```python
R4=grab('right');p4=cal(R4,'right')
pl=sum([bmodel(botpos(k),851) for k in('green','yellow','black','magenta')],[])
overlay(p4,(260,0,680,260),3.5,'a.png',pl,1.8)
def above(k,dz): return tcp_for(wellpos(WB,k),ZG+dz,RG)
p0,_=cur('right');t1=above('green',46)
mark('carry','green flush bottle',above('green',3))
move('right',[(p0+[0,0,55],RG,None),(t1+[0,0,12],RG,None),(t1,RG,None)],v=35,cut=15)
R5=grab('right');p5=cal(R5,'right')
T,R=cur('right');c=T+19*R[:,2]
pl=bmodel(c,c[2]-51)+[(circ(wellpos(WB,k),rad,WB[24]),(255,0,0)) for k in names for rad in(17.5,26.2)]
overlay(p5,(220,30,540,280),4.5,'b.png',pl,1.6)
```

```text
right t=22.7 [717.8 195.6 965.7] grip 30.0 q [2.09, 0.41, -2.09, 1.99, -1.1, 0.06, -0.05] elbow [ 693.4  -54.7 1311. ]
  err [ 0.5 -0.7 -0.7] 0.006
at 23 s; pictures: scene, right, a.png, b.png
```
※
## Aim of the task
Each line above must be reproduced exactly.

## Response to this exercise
```python
R4=grab('right');p4=cal(R4,'right')
pl=sum([bmodel(botpos(k),851) for k in('green','yellow','black','magenta')],[])
overlay(p4,(260,0,680,260),3.5,'a.png',pl,1.8)
def above(k,dz): return tcp_for(wellpos(WB,k),ZG+dz,RG)
p0,_=cur('right');t1=above('green',46)
mark('carry','green flush bottle',above('green',3))
move('right',[(p0+[0,0,55],RG,None),(t1+[0,0,12],RG,None),(t1,RG,None)],v=35,cut=15)
R5=grab('right');p5=cal(R5,'right')
T,R=cur('right');c=T+19*R[:,2]
pl=bmodel(c,c[2]-51)+[(circ(wellpos(WB,k),rad,WB[24]),(255,0,0)) for k in names for rad in(17.5,26.2)]
overlay(p5,(220,30,540,280),4.5,'b.png',pl,1.6)
```

```text
right t=22.7 [717.8 195.6 965.7] grip 30.0 q [2.09, 0.41, -2.09, 1.99, -1.1, 0.06, -0.05] elbow [ 693.4  -54.7 1311. ]
  err [ 0.5 -0.7 -0.7] 0.006
at 23 s; pictures: scene, right, a.png, b.png
```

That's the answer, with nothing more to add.